Days, weeks, months or even years then
Finally getting to the end,
You get me as a good friend.
“I have forgiven
I just wish I could forget”
The Person I Knew
I want you to know my name
Know you’re not the one to blame
I forgive you anyway
Because my father would do the same.
For your narrow mindedness and bigotry
For the terrible way you treated me
For the thoughts in my head, may God forgive me!
After all, you’re blind, these things you don’t see.
I forgive you Mark Anthony McDonald
It’s all I can do
I will be praying too.
Praying for your salvation, may God have mercy on you.
“Life has an uncanny way of rewarding us in the present
From seeds we had sown in the past
Good or bad”
My Fire
Innocence denied from a soul lost
Still above the waves though thrown and tossed.
A heart more cold than winter’s coldest frost
The fire awaits, the fire awaits.
The truth in the eyes of the beholder is seldom true
The skeletons in your closet are speaking to you.
Eat this drink that, telling you what to do
The fire awaits!
The fire awaits, your flesh to burn.
Do not deny it, soon it will be your turn!
This life of yours is no longer your concern
The fire awaits.
But what’s that over the horizon I see?
A second, no, a third chance beckoning to me!
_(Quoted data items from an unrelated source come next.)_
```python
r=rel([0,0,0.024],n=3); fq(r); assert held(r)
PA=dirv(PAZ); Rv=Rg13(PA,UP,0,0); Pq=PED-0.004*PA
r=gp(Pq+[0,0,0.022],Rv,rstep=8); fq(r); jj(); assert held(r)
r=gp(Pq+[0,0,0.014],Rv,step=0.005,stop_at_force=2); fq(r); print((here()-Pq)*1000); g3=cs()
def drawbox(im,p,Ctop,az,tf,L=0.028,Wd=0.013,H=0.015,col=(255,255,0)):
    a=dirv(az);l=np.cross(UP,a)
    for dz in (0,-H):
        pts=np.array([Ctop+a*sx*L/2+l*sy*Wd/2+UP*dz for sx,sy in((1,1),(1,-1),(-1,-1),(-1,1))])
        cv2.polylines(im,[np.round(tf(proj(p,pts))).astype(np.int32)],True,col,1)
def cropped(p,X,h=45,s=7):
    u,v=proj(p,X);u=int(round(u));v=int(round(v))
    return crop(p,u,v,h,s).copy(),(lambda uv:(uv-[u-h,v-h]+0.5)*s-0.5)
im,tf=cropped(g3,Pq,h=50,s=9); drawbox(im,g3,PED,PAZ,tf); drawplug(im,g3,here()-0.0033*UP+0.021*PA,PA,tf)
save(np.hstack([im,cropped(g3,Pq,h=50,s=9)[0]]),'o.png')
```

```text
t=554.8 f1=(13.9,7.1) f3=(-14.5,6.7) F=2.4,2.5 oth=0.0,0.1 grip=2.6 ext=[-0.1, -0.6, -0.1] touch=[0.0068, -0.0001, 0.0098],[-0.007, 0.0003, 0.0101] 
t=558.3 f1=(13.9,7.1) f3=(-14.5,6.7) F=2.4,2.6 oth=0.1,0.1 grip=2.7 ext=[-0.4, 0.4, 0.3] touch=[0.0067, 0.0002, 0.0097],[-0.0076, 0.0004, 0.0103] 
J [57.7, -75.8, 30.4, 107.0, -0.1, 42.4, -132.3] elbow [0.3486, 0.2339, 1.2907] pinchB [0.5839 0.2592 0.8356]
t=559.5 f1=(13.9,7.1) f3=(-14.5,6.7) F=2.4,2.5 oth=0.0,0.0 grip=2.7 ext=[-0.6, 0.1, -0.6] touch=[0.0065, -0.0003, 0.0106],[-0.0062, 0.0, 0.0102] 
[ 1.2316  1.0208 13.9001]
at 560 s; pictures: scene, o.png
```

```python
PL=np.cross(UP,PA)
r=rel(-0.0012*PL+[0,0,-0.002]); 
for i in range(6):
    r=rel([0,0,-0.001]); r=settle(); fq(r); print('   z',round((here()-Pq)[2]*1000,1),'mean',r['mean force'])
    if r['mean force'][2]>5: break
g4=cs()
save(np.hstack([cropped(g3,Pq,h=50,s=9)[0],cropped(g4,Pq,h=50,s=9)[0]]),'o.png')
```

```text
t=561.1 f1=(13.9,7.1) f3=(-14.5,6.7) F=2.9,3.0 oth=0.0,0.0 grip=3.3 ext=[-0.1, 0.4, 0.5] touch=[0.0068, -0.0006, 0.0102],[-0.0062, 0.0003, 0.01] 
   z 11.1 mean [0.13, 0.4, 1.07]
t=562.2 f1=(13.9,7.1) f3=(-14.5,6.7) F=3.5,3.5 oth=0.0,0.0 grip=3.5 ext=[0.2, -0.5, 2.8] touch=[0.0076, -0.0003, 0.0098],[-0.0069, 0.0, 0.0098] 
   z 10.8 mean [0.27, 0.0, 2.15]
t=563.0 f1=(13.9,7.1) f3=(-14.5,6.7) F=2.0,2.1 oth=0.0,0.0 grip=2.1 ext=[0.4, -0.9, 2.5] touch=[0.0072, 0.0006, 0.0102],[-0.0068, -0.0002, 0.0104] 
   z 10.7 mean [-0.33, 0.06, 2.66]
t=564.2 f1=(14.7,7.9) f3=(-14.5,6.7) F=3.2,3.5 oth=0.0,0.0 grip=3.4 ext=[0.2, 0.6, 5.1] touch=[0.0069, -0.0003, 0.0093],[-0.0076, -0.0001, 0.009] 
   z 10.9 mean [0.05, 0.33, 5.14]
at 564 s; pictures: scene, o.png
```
What do I do now, what will become of me?
“I want to be
All I was created to be
Better, smarter, wiser
Isn’t there a pill I can buy for that?
No? Oh well”
Average
What makes a person average?
Is it a lack of ambition?
Lack of a clear cut mission?
No real commitment to anything
No conviction?
I think not giving your all, in whichever endeavor
Reinforces a certain behavior.
Then one becomes average
Then begins the irreparable damage
But we don’t know, so we
Don’t care!
But I know too much already I fear.
Et Al
And elsewhere . . .
“Each of us deserves a second chance
Sometimes even a third”
Left, Right, Wrong?
A man left
With nothing to lose.
Left with no choices
From which to choose
A man right
After a life of knowing only wrong.
Right about the only thing
That might allow him to belong
He’s dead!
Inside, may as well be without!
He has nothing left
To care about.
Has nothing right
To be faithfully devout.
A prisoner in his own life,
All because of a wife
The source of his strife?
Should that man be left up
To his own ingenuity?
Would it be right to
Let him loose upon society?
How Can You, Mozart?
How can you, Mozart
With works worthy of praise
Be so childish in all your ways ?
Your passions, dedication
Towards music I see
But at what cost: your commerce
Your health, your humanity ?
O, how early you started
Indeed all too well
Of your life, young Mozart
There are wondrous stories to tell!
Concerto at age four
First opera at age twelve
Was not pride instilled within yourself?
So what about the quality of your life, Mozart
The nature, the principle, the mere essence?
But what IS quality?
Distinguishing characteristics, degree of excellence
The quality of your life, if one should ask
Is one of quite a low middle class
You could have lived better!
No avail
Only composing, writing
Your work must entail
You’re not even concerned
With bare necessities
Yet you drink much wine, frolic with women
Attend many parties
You love your work
Yes this I can see
But I think you should
Review your priorities!
How can you, Mozart
Make this clear to me
Your name is renowned
Yet a pauper you be?
Where is the love?
Where is the care?
Do you think this
To your family is fair?
O Mozart!
You work and you slave
All your life to music you gave!
For what?
To be buried in an unmarked grave!
But from all this at least one thing can be found
Your work, your music, is known the world around
So the quality of your life, Mozart?
Your life is sheer genius
Your life is art!
“Me, me, me!
Always look out for number one!
Right?
Wrong!”
What Would You Say
Tell me what you’d say
If on a particular day
I said I hated you.
Jump to a conclusion? You’d probably delay
Because you’d know I wasn’t that way
And what I said was not true.
ANYWAY . . .
Tell me what you’d say
If free drugs they gave away
COCAINE, crack, heroin even
On what foundation would society’s conscience lay
BUT THERE’S NO MORE CRIME MAN, hurray?
What new label would moral be given?
LABEL: IDIOCY
Solve society’s problems, I won’t even try
I have problems of my own to get me by
And this might seem cruel, thoughtless I know
But not lend a hand to someone who might even die!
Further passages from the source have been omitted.